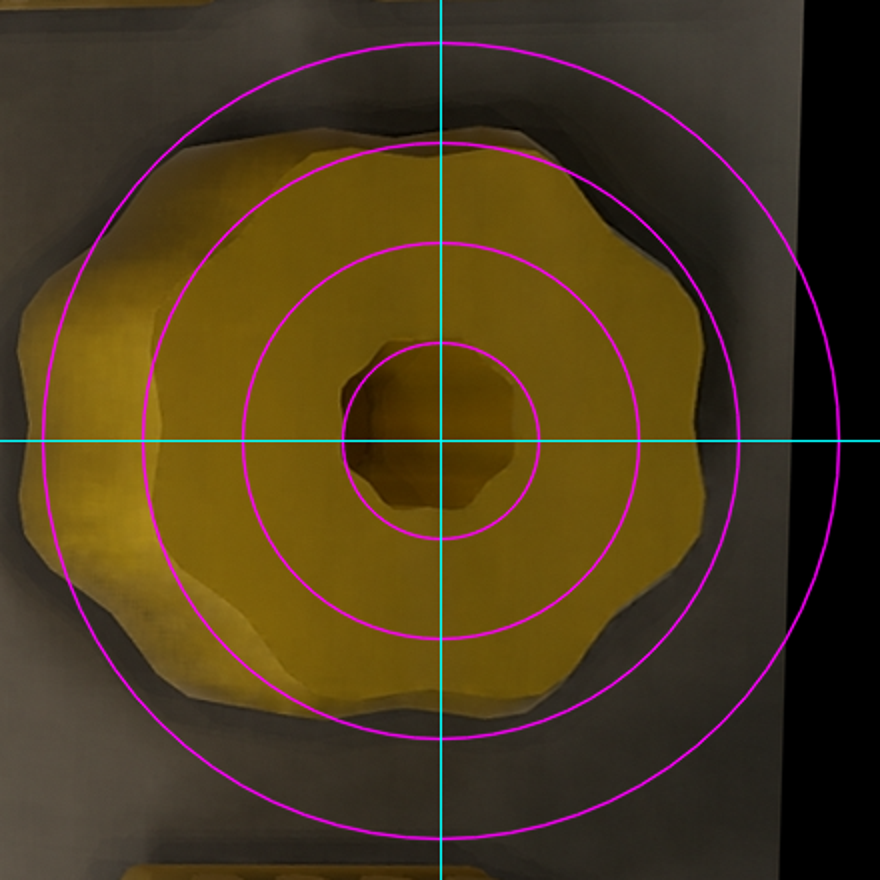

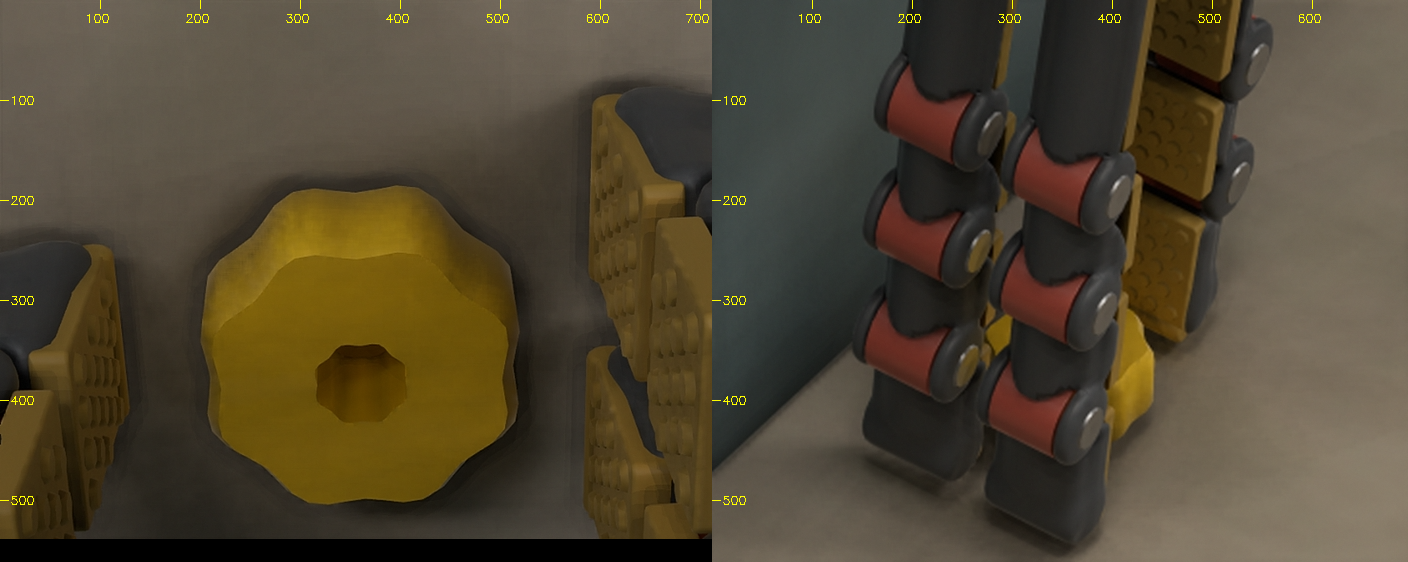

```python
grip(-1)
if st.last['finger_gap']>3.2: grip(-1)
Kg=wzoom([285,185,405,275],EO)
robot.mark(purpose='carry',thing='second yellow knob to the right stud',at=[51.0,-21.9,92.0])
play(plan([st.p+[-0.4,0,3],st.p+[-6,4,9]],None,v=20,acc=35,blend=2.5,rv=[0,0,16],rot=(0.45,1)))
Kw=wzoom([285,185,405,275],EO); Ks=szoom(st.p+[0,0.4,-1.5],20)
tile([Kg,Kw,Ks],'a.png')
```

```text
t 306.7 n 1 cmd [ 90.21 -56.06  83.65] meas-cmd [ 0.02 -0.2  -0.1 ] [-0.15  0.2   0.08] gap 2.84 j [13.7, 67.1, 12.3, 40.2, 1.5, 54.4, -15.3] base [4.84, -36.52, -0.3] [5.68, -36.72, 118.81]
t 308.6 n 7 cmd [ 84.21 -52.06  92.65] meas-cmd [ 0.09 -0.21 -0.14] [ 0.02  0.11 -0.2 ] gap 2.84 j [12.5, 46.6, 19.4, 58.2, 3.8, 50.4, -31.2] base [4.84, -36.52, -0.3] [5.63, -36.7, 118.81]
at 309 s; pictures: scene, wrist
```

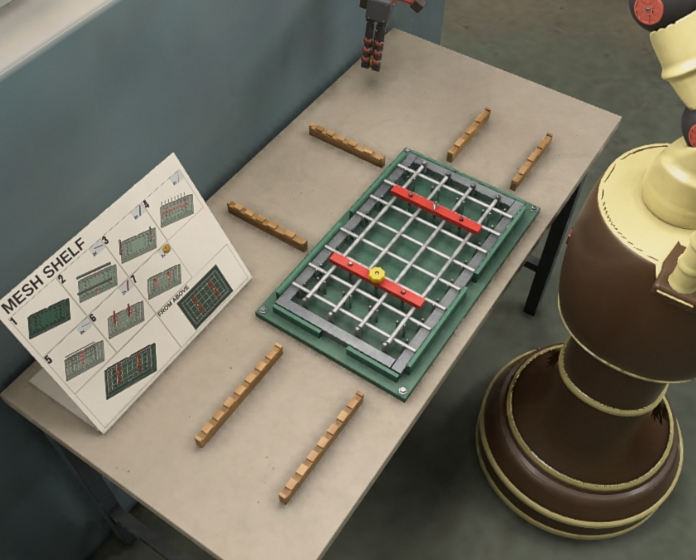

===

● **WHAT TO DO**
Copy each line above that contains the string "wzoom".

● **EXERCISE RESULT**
Kg=wzoom([285,185,405,275],EO)
Kw=wzoom([285,185,405,275],EO); Ks=szoom(st.p+[0,0.4,-1.5],20)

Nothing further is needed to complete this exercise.